I thoroughly enjoy peanut butter m&ms. Seriously, its 11:30 in the morning and I'm indulging in a stash of chocolate-peanut buttery goodness. I feel a tid-bit guilty....but not enough to stop eating them. Besides, I'll run later tonight and get rid of the guilt.

Its sometimes a challenge to me knowing that I'm going to run at night to get rid of some small pleasure. Would I really miss the peanut-butter m&ms if I didn't eat them? Are they really worth it? What is so redeeming about candy coated chocolate that causes me to "indulge" in something I know I'll regret later? Interestingly enough, I find myself challenged with that question in so many more ways.

What sin or burden is so worthwhile that it will satisfy and somehow serve as a replacement in my life for God's direction?

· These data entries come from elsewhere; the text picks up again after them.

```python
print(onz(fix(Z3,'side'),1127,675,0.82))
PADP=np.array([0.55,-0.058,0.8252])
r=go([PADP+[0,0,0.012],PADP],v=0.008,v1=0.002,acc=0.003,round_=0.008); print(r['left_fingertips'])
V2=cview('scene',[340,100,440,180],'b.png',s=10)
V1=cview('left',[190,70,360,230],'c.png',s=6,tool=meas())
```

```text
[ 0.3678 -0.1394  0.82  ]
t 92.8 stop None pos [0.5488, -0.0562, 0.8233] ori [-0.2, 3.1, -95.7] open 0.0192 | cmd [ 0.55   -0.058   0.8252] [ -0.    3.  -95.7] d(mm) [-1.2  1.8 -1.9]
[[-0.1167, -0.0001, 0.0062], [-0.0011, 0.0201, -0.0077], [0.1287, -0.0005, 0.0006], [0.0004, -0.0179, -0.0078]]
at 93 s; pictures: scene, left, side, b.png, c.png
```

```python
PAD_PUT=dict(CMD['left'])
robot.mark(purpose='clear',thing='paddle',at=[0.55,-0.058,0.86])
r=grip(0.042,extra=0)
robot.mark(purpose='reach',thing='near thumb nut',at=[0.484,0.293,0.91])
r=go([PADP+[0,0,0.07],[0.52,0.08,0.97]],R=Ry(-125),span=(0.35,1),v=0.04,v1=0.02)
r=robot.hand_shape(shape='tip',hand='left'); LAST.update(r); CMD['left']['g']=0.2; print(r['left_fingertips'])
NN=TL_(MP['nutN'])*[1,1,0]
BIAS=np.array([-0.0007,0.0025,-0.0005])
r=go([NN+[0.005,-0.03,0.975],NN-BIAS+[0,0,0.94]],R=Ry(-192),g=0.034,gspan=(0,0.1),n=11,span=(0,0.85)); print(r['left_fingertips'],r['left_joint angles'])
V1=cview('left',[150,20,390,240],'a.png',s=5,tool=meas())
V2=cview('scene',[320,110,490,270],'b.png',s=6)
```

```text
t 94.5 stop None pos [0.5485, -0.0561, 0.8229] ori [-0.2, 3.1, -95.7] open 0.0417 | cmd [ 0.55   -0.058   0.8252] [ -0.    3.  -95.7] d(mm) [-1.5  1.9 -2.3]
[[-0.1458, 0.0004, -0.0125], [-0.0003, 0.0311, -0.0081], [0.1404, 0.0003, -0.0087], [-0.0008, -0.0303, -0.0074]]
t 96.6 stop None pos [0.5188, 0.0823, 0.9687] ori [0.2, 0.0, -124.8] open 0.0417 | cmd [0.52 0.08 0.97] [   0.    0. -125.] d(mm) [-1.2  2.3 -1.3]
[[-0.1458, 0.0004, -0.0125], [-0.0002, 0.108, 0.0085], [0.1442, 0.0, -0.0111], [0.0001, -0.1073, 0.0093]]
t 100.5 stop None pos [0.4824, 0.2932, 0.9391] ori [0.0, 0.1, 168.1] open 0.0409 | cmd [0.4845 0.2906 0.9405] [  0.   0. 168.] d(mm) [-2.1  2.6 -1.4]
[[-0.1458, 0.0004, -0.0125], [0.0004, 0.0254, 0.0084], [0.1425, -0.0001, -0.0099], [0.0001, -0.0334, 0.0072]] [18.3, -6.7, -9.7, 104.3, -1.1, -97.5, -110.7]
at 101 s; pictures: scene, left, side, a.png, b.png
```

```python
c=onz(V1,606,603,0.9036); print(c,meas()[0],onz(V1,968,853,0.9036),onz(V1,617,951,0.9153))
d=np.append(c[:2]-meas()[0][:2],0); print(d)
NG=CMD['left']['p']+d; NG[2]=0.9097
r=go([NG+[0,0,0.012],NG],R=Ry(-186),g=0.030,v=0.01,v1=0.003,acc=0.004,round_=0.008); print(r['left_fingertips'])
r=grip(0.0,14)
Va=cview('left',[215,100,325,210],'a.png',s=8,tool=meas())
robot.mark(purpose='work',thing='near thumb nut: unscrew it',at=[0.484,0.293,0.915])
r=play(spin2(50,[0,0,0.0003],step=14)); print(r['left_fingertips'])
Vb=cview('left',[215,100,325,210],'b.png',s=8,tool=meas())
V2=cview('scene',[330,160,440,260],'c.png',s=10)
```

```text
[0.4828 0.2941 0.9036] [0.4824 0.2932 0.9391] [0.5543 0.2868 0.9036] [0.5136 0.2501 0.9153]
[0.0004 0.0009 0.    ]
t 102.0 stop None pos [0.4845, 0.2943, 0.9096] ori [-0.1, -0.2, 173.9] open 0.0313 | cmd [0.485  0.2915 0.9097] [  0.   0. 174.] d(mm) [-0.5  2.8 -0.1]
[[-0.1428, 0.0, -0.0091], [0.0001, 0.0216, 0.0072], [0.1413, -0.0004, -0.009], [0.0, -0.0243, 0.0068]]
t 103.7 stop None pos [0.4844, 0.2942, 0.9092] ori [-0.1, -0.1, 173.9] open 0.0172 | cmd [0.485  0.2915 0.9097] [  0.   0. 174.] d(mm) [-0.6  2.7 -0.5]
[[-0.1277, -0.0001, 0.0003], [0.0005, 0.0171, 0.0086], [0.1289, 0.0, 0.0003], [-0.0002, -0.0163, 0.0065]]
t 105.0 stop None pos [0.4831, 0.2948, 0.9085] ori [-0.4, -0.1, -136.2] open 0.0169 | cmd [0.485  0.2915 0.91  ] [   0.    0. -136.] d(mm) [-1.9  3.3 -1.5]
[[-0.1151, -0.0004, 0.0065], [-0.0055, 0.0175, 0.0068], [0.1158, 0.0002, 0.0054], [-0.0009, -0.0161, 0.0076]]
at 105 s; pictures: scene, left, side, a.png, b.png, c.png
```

Last night I went and saw Superman and then we all headed out to Sunshine. Its a bit of a drive across town and I had a lot on my mind, so I was glad when my friend jumped in the car with me. I unloaded a bit of my struggles (not purposefully) and he was very supportive. He said that he had expected it to come out sometime. I don't know if he just has some great insight or its just obvious that I was carrying a bit of a chip on my shoulder...but I was glad he understood. I think back to this situation and realize that it was my "peanut butter m&ms." I was so burdened in the situation. I worried...I fretted...and I was so unhappy thinking of what was going to happen next. I was in a situation that wasn't in line with God's will, and I knew it. I knew I'd have to "run it off" after the fact, but for some reason I stayed and indulged in the heartache.

What a picture God painted for me last night! I sat in my car and told Nick that I haven't had an unhappy day since the fact. I truly feel like I've run off my m&ms and I know what it feels like to fit into that outfit that should be way too small... I'm freed of it!

I've not felt this happy in a long time. I've been blessed with some amazing friends, ones who truly care and one in particular who understands me more-so than I thought anyone ever could. Its a great blessing.

I challenge you to stop and listen before you indulge in your peanut butter m&ms and recognize that running it off won't be as redeeming as following God's will in the first place.